私がこの件に注目しているのは、情報を発信する立場の人間として看過できないと思うからです。

特に提訴理由

環境ホルモン問題は終わった」と考えておられるようであるが、これは大変な間違いである

私は食品の安全性関連の情報をできるだけわかりやすく、多くの方に使いやすい形で発信したいと思っています。現在のここの情報は一般の人向けには少しハードルが高いので、もっとわかりやすい形で「解説」できたらいいと思います。でも「解説」というのは「解釈」することです。

例えばかつて甘味料のサッカリンに発がん性があるのではないかということが問題になり、その後の研究でラットのオスに高用量投与した時の問題で、人ではおこらないということで「決着」しています。
この「決着」はしかるべき専門家の評価をうけたものではありますが、「世界中の科学者が一人残らず合意した」という意味ではありません。異論を唱える人は必ずいます。科学者といっても専門分野が違えば一般人と大して違わないことが多いし、資格試験や免許認定があるわけではないので、食品添加物の毒性問題に電気が専門の工学博士が異論を唱えることだってあります。まして一般の中には「食品添加物は発がん性がある」と信じて疑わない人もいますしそういう信条の民間団体もあります。そういう現状で「新規指定の添加物に発がん性の疑いのあるものはない」と書いたとします。それが気に入らない団体がどんどん訴訟をおこしたら?

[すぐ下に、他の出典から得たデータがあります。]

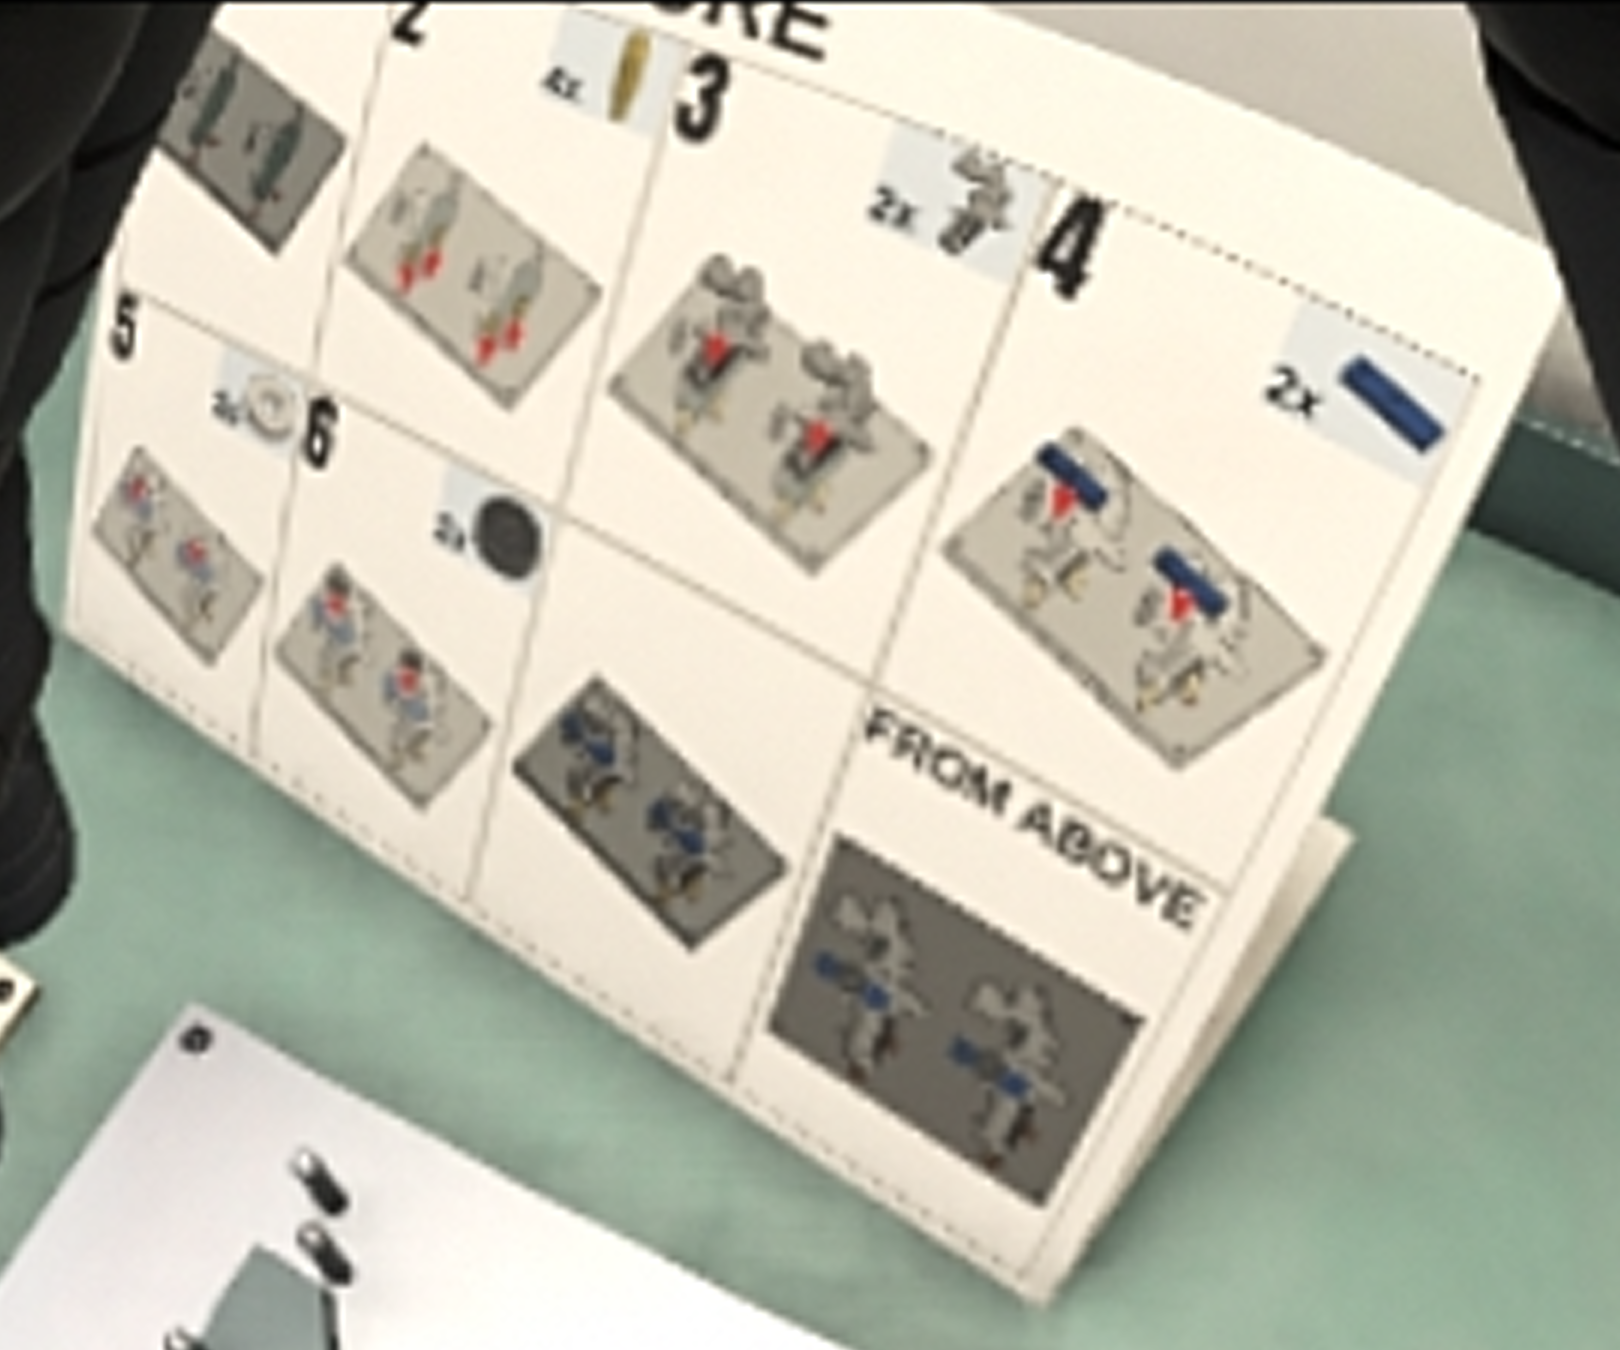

今回の件では中西先生の勝敗が心配なのではありません。
「訴訟をおこされたら面倒だから、何も言わず、問題があっても関わりにならない方が賢い」と考える科学者や関係者が増えることが最も恐れることです。
「どこからも難癖のつけようのない完璧な情報しか提供してはいけない」などと言われたら、少なくとも私の所属する安全情報部としては致命的でしょう。
科学は日進月歩ですから、その時にベストと思われることしか言えません。
科学的な問題の「解釈」に異論があるならオープンに議論をすればいいと思いますし、それが周囲の理解を助けることもあるでしょう。普通の人は気に入らないから即訴えるなどということはあまりしないと思いますが、弁護士が事務局長をやっている市民団体なら、提訴手続きは簡単でしょう。
(今回の訴訟も原告は出てきておらず、弁護士一人で対応しているようですから。)
まして「考えておられるようであるが」という推定で訴訟をおこされるなんて、そんなことまで想定して情報提供が控えられなければならないというのでは誰の利益にもならないと思います。